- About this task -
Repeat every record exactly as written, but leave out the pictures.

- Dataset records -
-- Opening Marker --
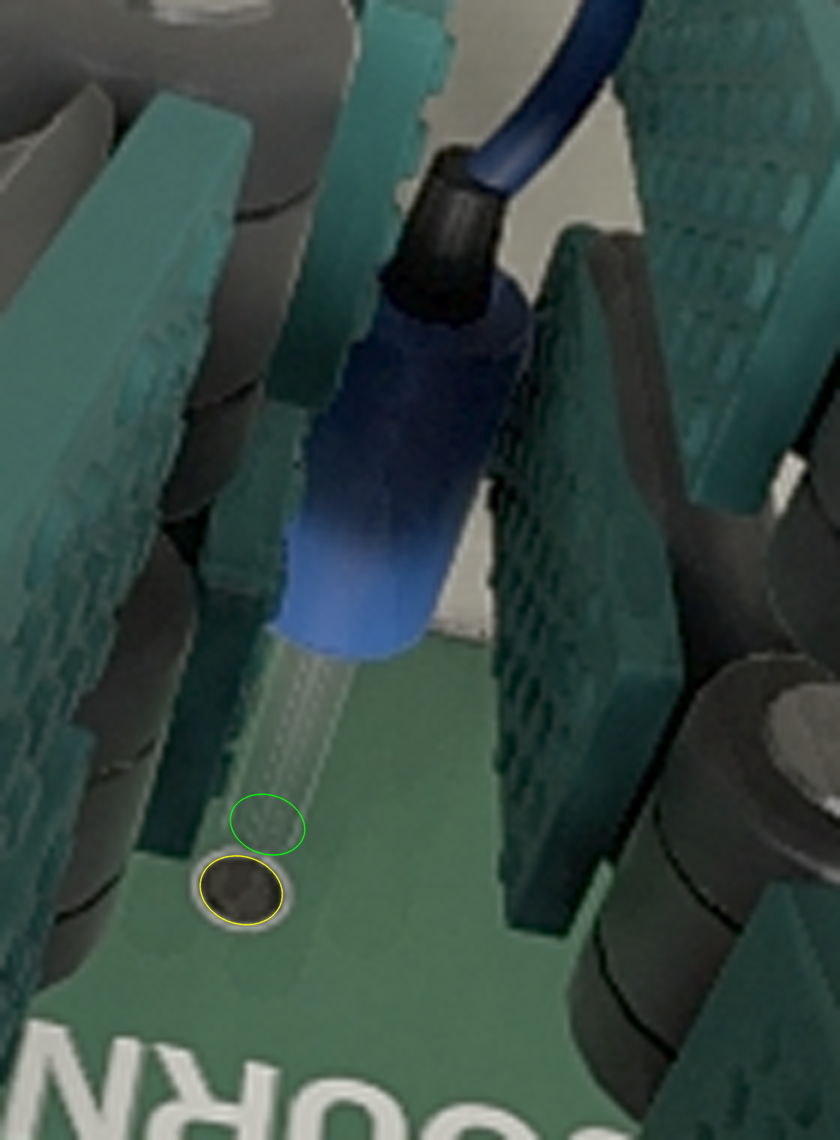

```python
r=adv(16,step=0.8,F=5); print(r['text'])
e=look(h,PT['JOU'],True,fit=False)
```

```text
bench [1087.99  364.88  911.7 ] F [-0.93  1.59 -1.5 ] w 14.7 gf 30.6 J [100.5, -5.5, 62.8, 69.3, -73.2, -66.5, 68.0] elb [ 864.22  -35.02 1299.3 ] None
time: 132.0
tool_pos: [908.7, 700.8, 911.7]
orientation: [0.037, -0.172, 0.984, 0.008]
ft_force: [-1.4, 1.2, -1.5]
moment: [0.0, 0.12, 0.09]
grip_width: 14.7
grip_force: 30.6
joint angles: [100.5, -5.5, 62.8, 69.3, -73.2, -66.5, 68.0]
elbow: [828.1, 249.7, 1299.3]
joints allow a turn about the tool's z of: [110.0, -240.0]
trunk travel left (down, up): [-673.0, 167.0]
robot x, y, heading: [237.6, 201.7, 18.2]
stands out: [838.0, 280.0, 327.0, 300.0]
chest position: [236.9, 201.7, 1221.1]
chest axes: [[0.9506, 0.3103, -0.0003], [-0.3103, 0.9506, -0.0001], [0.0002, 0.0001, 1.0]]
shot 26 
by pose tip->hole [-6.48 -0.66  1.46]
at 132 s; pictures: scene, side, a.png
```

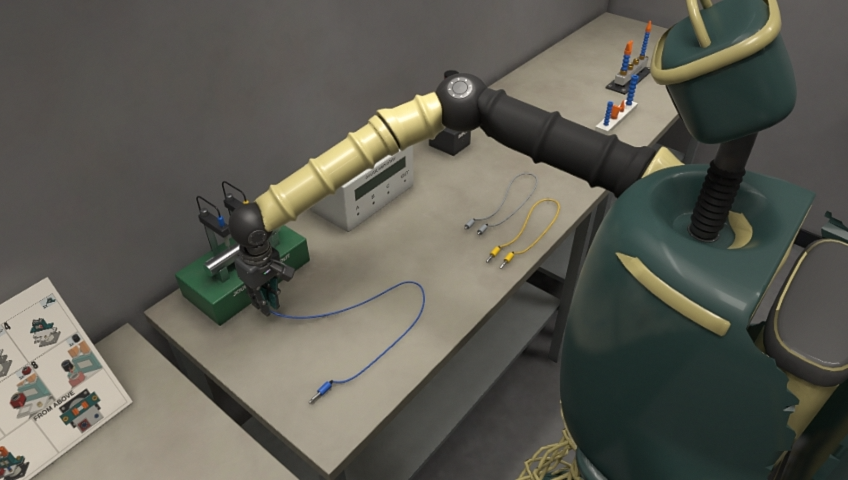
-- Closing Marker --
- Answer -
```python
r=adv(16,step=0.8,F=5); print(r['text'])
e=look(h,PT['JOU'],True,fit=False)
```

```text
bench [1087.99  364.88  911.7 ] F [-0.93  1.59 -1.5 ] w 14.7 gf 30.6 J [100.5, -5.5, 62.8, 69.3, -73.2, -66.5, 68.0] elb [ 864.22  -35.02 1299.3 ] None
time: 132.0
tool_pos: [908.7, 700.8, 911.7]
orientation: [0.037, -0.172, 0.984, 0.008]
ft_force: [-1.4, 1.2, -1.5]
moment: [0.0, 0.12, 0.09]
grip_width: 14.7
grip_force: 30.6
joint angles: [100.5, -5.5, 62.8, 69.3, -73.2, -66.5, 68.0]
elbow: [828.1, 249.7, 1299.3]
joints allow a turn about the tool's z of: [110.0, -240.0]
trunk travel left (down, up): [-673.0, 167.0]
robot x, y, heading: [237.6, 201.7, 18.2]
stands out: [838.0, 280.0, 327.0, 300.0]
chest position: [236.9, 201.7, 1221.1]
chest axes: [[0.9506, 0.3103, -0.0003], [-0.3103, 0.9506, -0.0001], [0.0002, 0.0001, 1.0]]
shot 26 
by pose tip->hole [-6.48 -0.66  1.46]
at 132 s; pictures: scene, side, a.png
```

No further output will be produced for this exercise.